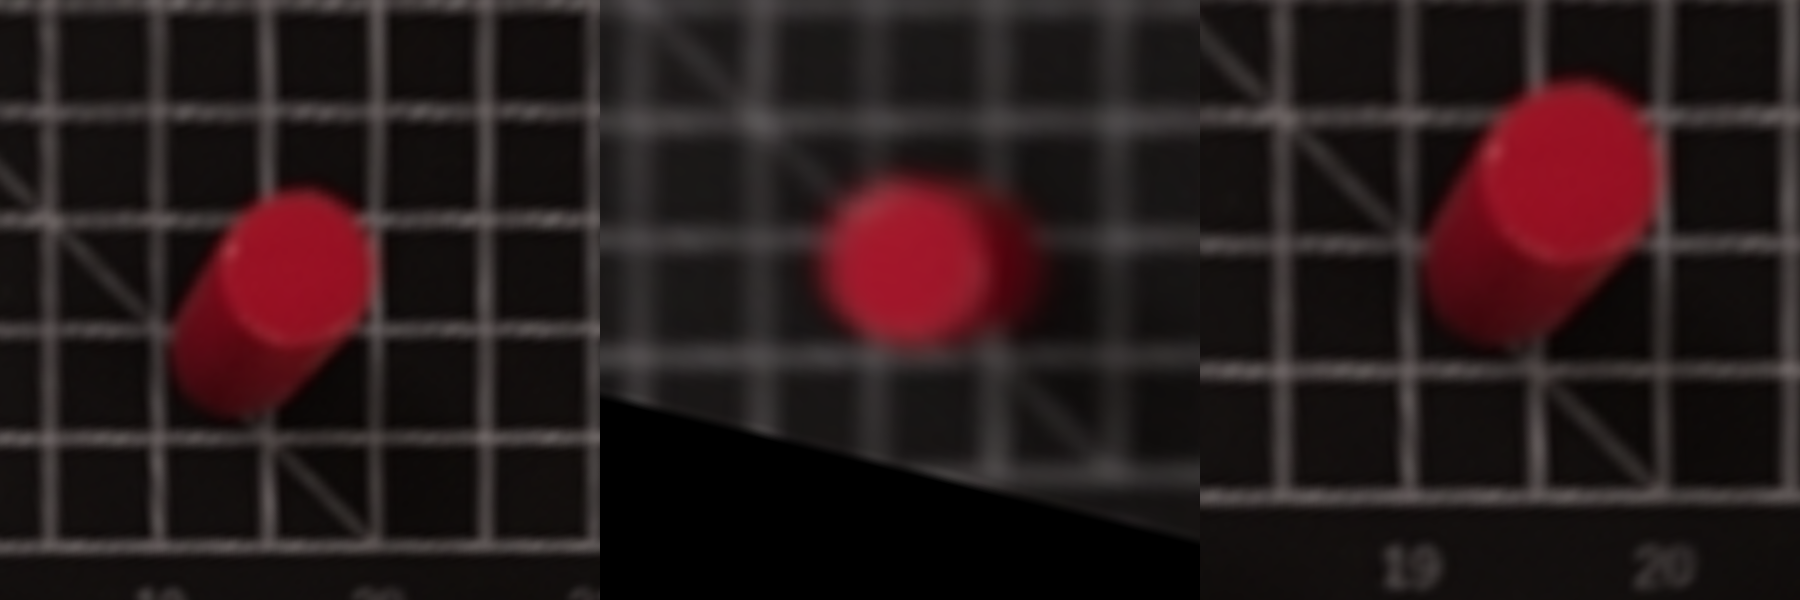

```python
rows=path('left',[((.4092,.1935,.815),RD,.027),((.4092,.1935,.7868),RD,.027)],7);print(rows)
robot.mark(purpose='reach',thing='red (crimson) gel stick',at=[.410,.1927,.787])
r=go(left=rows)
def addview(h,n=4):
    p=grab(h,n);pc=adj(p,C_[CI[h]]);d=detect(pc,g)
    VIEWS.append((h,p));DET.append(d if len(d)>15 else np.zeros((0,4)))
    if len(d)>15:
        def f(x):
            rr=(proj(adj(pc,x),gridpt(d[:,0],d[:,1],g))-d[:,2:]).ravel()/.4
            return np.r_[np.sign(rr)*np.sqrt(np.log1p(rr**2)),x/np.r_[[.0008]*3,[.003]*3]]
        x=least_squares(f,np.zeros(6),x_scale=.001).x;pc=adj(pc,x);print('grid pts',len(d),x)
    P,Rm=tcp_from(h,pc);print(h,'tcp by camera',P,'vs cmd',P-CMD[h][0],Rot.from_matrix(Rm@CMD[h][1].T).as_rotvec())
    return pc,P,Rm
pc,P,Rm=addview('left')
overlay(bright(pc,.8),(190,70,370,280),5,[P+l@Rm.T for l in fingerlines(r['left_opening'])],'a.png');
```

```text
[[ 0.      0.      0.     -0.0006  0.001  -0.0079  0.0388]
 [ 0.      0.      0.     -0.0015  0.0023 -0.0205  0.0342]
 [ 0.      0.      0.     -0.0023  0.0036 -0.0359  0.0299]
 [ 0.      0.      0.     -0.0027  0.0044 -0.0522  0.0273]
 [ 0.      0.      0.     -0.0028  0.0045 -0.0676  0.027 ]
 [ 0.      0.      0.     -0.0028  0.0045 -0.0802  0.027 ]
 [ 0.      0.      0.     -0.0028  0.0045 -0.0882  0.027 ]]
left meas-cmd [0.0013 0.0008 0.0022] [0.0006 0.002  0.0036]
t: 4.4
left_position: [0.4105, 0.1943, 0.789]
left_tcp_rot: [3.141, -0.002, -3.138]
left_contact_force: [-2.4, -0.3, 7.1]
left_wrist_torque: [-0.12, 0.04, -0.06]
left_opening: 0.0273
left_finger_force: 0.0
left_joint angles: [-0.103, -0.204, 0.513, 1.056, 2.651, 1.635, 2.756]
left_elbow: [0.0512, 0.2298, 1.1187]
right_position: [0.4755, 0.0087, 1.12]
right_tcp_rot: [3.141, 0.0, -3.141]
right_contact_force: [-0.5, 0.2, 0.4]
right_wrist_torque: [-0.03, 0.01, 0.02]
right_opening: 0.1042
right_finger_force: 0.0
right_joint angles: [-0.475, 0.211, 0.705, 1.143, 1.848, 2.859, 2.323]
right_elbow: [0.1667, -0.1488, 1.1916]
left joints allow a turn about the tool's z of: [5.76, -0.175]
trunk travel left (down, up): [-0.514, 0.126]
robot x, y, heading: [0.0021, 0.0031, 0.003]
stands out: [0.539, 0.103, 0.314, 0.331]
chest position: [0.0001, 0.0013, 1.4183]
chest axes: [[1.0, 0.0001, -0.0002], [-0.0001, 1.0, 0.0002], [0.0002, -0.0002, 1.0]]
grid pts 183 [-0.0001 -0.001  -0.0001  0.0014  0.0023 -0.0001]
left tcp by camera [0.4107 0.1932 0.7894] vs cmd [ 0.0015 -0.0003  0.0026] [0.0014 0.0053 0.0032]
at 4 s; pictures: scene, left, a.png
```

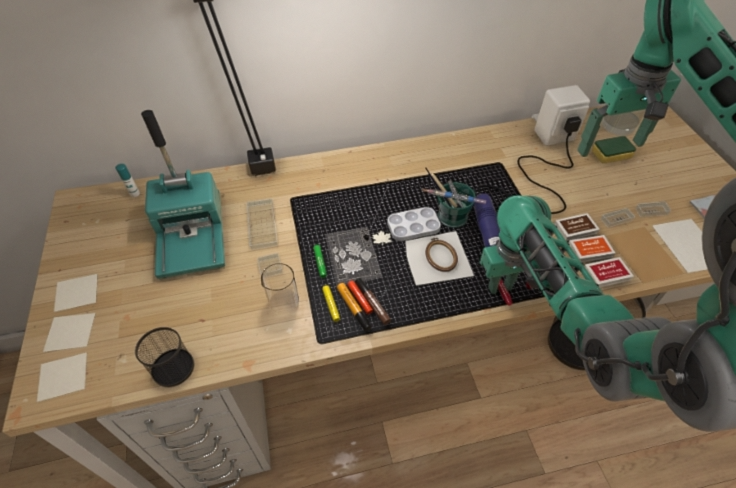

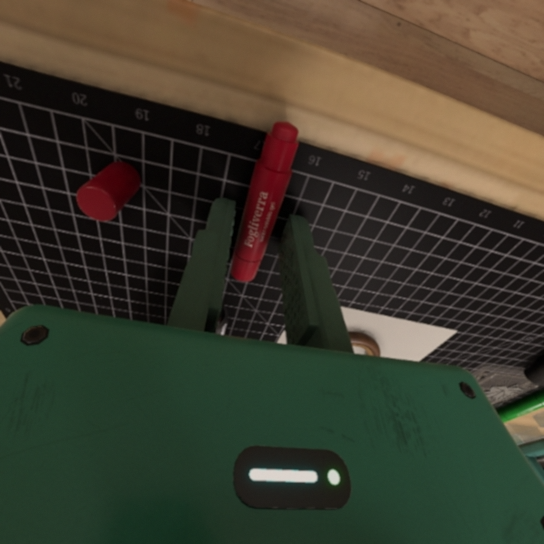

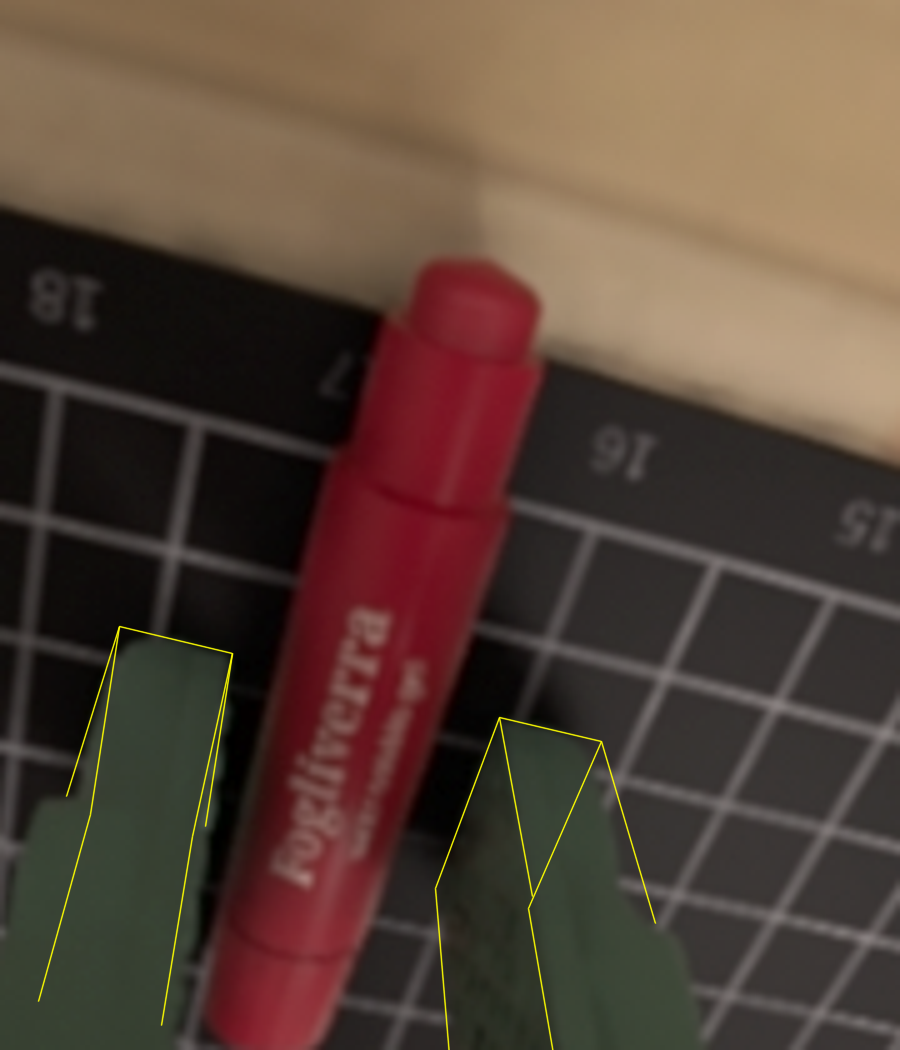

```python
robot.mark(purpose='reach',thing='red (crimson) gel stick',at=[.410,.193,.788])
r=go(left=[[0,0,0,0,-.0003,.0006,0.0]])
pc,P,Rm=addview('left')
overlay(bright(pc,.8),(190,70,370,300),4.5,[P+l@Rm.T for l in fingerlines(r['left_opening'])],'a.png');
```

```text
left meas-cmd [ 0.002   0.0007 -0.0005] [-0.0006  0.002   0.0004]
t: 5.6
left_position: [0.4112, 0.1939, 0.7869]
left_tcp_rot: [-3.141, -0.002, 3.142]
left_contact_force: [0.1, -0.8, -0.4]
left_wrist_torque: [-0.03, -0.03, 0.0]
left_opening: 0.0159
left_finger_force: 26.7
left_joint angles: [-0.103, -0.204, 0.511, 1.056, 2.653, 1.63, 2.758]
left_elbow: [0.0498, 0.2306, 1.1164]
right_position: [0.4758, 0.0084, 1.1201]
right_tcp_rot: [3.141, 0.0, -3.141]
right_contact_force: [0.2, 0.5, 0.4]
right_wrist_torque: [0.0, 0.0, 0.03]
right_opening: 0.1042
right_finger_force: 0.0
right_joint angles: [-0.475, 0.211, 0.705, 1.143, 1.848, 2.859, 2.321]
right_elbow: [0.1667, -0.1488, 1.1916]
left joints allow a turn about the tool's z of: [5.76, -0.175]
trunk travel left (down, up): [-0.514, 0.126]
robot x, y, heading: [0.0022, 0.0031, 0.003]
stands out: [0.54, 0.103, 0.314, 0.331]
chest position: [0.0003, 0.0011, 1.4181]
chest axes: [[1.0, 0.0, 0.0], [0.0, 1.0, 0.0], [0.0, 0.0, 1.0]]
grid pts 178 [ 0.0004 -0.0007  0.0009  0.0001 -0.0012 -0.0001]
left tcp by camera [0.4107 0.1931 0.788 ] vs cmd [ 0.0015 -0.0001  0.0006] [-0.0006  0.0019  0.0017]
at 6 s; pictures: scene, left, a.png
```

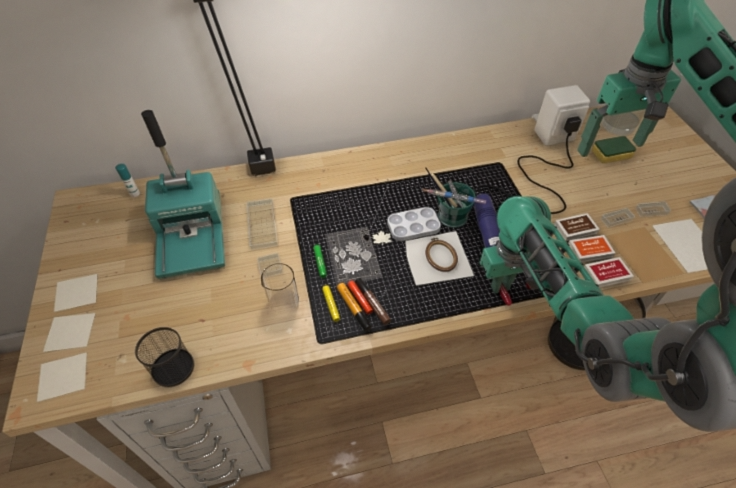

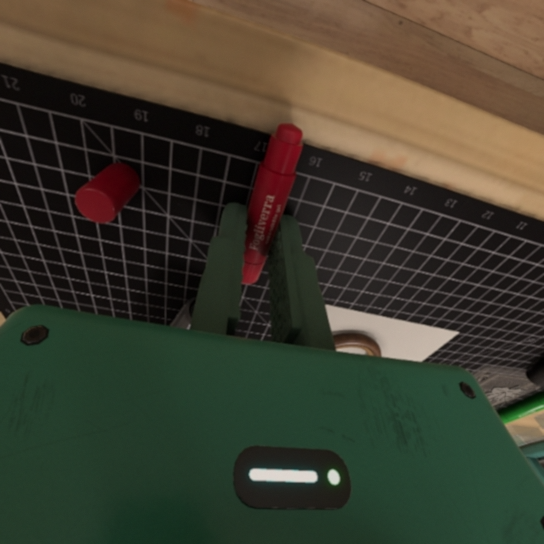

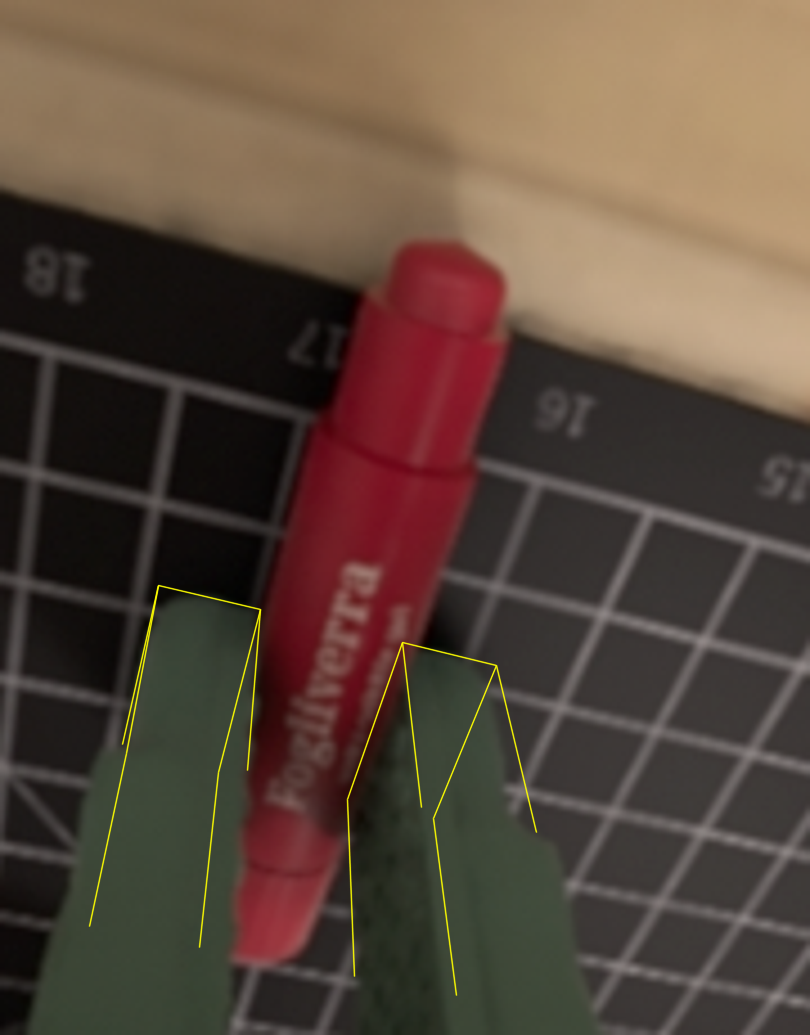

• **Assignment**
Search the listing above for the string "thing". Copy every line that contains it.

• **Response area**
robot.mark(purpose='reach',thing='red (crimson) gel stick',at=[.410,.1927,.787])
robot.mark(purpose='reach',thing='red (crimson) gel stick',at=[.410,.193,.788])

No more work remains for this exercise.